Improvising Medicine

Improvising Medicine PDF Author: Julie Livingston
Publisher: Duke University Press
ISBN: 0822353423
Category : History
Languages : en
Pages : 247

Book Description
Focused on Botswana's only dedicated oncology ward, Improvising Medicine renders the experiences of patients, their relatives, and clinical staff during a cancer epidemic.

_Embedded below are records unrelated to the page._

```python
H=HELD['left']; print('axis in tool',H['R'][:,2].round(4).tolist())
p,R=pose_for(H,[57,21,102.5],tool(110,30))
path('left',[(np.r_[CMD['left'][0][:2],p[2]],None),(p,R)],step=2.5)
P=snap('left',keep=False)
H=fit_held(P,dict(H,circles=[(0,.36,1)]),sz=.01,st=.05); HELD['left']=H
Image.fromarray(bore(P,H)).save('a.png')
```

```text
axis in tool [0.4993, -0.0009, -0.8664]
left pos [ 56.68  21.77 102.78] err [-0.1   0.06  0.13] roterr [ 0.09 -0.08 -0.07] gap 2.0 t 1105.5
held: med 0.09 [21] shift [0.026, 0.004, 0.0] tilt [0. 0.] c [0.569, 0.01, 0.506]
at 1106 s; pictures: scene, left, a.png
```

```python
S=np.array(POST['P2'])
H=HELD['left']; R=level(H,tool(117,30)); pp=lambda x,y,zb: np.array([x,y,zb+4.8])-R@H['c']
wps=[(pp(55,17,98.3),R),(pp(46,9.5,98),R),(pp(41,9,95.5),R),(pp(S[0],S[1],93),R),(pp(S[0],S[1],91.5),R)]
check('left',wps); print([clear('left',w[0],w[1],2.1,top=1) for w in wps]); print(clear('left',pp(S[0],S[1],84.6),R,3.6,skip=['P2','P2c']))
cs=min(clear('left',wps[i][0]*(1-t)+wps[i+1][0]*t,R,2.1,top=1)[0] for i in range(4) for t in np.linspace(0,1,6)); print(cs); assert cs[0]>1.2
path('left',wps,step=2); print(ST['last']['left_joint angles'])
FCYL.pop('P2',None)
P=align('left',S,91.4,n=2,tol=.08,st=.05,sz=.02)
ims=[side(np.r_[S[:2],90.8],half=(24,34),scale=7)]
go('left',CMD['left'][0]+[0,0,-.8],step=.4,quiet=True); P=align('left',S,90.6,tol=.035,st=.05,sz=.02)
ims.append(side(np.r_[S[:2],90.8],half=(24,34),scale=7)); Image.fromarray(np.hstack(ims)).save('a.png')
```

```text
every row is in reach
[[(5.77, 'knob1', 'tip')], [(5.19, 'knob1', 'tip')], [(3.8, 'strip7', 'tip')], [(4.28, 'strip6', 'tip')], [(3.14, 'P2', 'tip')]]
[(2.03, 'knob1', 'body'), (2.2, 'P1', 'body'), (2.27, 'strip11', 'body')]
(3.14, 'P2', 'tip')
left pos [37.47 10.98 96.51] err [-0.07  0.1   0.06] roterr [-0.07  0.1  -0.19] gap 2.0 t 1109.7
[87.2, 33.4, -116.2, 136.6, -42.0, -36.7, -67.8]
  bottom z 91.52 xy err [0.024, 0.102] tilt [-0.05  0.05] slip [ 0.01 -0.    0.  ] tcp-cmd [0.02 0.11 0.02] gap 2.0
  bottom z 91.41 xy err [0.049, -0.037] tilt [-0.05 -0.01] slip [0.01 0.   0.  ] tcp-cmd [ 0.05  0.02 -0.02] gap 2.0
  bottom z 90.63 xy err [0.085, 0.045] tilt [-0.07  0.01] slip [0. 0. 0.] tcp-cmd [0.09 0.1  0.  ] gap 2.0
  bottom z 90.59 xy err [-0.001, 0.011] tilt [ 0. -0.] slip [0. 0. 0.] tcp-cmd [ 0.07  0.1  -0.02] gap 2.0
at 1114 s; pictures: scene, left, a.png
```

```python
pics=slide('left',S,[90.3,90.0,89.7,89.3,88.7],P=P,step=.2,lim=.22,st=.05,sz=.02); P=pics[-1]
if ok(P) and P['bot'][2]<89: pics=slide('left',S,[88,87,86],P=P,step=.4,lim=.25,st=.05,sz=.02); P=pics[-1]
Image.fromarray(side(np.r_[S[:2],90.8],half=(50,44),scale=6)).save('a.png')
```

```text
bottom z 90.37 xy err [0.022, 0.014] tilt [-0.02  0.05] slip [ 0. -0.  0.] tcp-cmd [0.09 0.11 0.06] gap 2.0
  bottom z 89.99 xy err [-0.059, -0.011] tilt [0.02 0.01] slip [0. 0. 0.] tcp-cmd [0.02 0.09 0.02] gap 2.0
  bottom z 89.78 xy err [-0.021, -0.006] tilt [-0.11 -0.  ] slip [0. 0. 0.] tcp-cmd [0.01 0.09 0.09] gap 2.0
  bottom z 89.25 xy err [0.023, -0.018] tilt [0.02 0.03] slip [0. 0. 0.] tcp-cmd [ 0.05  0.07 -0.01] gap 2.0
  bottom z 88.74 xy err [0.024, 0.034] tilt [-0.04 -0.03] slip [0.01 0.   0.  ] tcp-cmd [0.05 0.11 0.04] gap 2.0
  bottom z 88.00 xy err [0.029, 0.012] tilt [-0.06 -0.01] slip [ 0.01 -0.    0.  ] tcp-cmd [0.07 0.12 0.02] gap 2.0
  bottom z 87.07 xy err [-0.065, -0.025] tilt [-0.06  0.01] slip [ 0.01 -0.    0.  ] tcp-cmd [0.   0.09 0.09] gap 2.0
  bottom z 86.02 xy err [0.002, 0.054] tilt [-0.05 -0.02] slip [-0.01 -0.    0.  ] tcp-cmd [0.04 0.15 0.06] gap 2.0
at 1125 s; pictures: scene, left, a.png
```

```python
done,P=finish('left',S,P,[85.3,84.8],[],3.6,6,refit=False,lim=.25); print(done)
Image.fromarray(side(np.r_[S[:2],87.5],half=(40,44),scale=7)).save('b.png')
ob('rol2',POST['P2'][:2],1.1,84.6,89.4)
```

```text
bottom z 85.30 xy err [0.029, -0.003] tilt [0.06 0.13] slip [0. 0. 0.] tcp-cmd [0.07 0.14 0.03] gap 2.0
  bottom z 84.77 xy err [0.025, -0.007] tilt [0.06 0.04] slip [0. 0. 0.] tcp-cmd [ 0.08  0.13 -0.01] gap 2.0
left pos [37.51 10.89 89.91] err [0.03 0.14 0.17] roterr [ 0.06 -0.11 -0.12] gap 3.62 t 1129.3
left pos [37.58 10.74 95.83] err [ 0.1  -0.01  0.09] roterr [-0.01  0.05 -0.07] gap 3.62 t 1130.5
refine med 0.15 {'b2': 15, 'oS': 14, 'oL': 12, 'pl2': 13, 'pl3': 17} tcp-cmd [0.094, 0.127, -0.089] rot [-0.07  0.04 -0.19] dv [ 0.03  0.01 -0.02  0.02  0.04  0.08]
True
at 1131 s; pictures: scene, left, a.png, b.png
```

Improvised Medicine: Providing Care in Extreme Environments

Improvised Medicine: Providing Care in Extreme Environments PDF Author: Kenneth V. Iserson
Publisher: McGraw Hill Professional
ISBN: 0071770011
Category : Medical
Languages : en
Pages : 593

Book Description
Deliver quality healthcare in the most challenging field conditions Full of practical clinical pearls and proven strategies, this indispensible guide shows you how to operate outside your comfort zone and devise effective treatment solutions when the traditional tools (medications, equipment, and staff) are unavailable—or when you need to provide care outside of your specialty. Improvised Medicine is a must for anyone who plans to work in global, disaster, or other resource-poor settings. FEATURES: Simple-to-follow directions, diagrams, and illustrations describe practical techniques and the improvised equipment necessary to provide quality care during crises. Contains improvisations in anesthesia and airway management, dentistry, gynecology/obstetrics, infectious disease/laboratory diagnosis, internal medicine, otolaryngology, pediatrics and malnutrition, orthopedics, psychiatry, and surgery. Also includes basic disaster communication techniques, post-disaster forensics, a model hospital disaster plan, and innovative patient-transport methods. LEARN HOW TO: Make an endotracheal tube in seconds Perform digital-oral and blind-nasotracheal intubations Make plaster bandages for splints/casts Give open-drop ether, ketamine drips, and halothane Use subcutaneous/intraperitoneal rehydration/transfusion Make ORS and standard nutrition formulas Clean, disinfect, and sterilize equipment for reuse Warm blood units in seconds inexpensively Take/view stereoscopic x-rays with standard equipment Quickly and easily stop postpartum hemorrhage Fashion surgical equipment from common items Evacuate patients easily for high-rise hospitals Make esophageal and precordial stethoscopes Quickly improvise a saline lock Make ECG electrode/defibrillator pads and ultrasound gel

Improvisational Therapy

Improvisational Therapy PDF Author: Bradford P. Keeney
Publisher: Guilford Press
ISBN: 9780898624861
Category : Psychology
Languages : en
Pages : 140

Book Description
In this unusual volume, Bradford Keeney depicts psychotherapy as a performing art. Emphasizing the advantages of improvising one's own therapeutic style, he presents a host of tried-and-true strategic interventions, a short course on brief intervention design, a way of "scoring' conversations with clients much like one would score music, a collection of therapeutic moves, and chapters on creating one's own clinical design. As such, IMPROVISATIONAL THERAPY is a book that will be valued by all who do clinical work.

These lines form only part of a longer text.